Thirty years later, power dressing has evolved in ways that sexual politics have not (at least, not enough). In these #TimesUp times, designers are undoing the seams that have long divided power and softness. “I think that the suit, for a long time, was trying to emulate a menswear staple when women were wearing it to work. It was about hiding your femininity,” says Joseph Altuzarra, the (unofficial) working woman’s designer laureate. “With so many strong women today embracing a more tailored, feminine pantsuit silhouette, I think it has emerged as a symbol of female empowerment and strength. In our case, the tailoring is always about celebrating femininity and a woman’s strength.” Altuzarra can claim tailored workwear is at the heart of his brand and credits his mother, who clocked in at a bank every morning, as the inspiration for his Fall 2018 collection.
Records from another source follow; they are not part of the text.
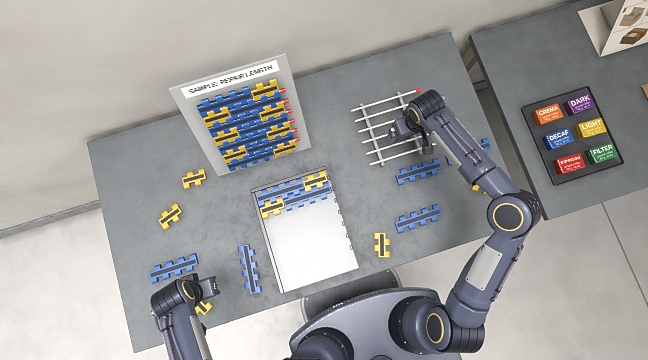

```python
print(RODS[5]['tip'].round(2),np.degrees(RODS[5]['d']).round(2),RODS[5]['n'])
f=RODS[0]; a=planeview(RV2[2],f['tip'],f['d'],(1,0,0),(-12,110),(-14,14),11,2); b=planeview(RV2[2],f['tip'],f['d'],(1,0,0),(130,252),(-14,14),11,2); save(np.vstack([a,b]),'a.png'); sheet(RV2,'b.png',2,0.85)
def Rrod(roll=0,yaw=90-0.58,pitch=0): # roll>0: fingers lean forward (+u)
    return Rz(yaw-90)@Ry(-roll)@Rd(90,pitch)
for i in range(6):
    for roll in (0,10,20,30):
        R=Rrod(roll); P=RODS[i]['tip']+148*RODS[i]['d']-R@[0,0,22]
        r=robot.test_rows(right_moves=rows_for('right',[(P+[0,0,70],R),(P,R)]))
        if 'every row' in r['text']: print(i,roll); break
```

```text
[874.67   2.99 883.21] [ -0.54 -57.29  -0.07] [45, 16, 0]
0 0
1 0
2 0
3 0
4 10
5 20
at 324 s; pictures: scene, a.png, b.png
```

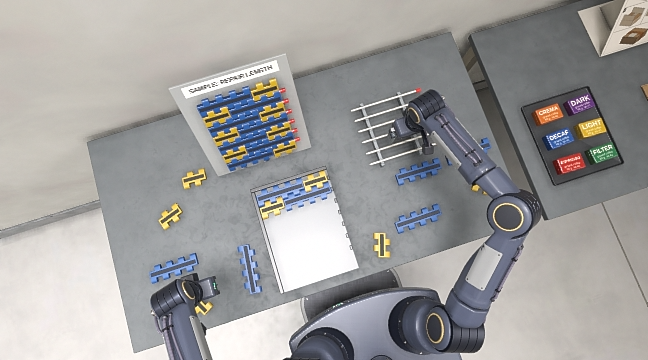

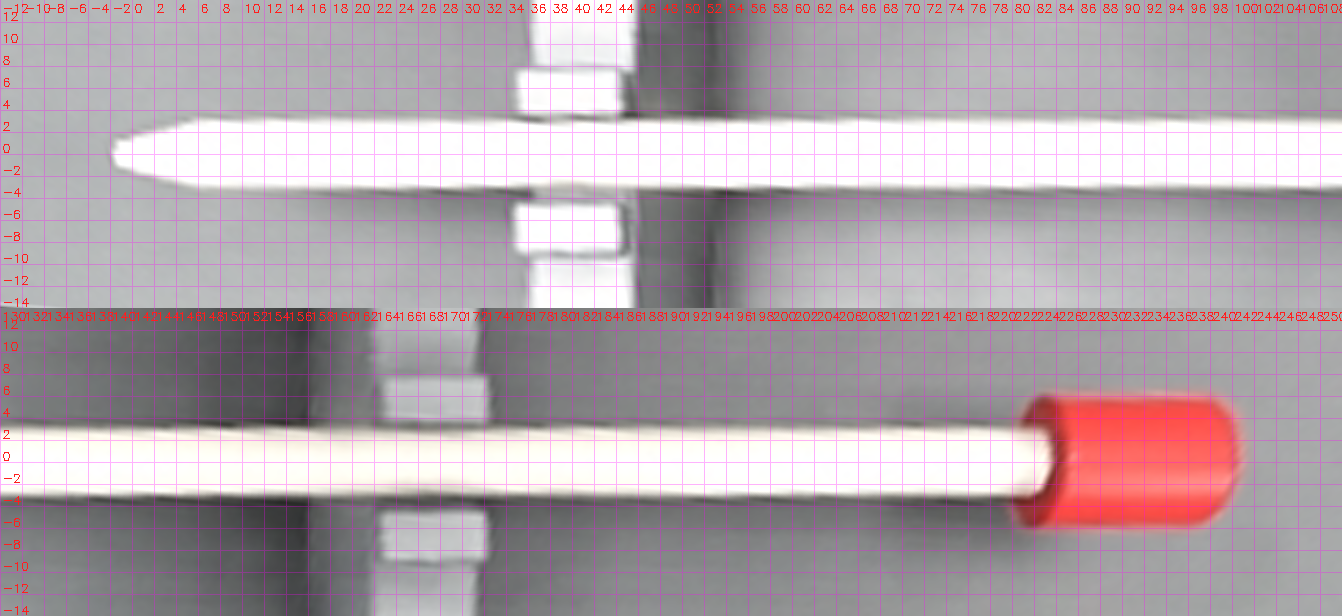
While his mother may have reached for Armani, Altuzarra’s pinstriped pieces, with their hourglass silhouettes, are patterned with the kinds of delicate flowers that doff the compensatory masculinity and conservatism of her workwear. “A very tailored and sensual suit that is nipped at the waist can be just as powerful as a suit that has a strong shoulder and slouchier silhouette,” says the designer. “I think much of it is how the suit makes a woman feel—if it can make her look sexy and feel confident and comfortable.”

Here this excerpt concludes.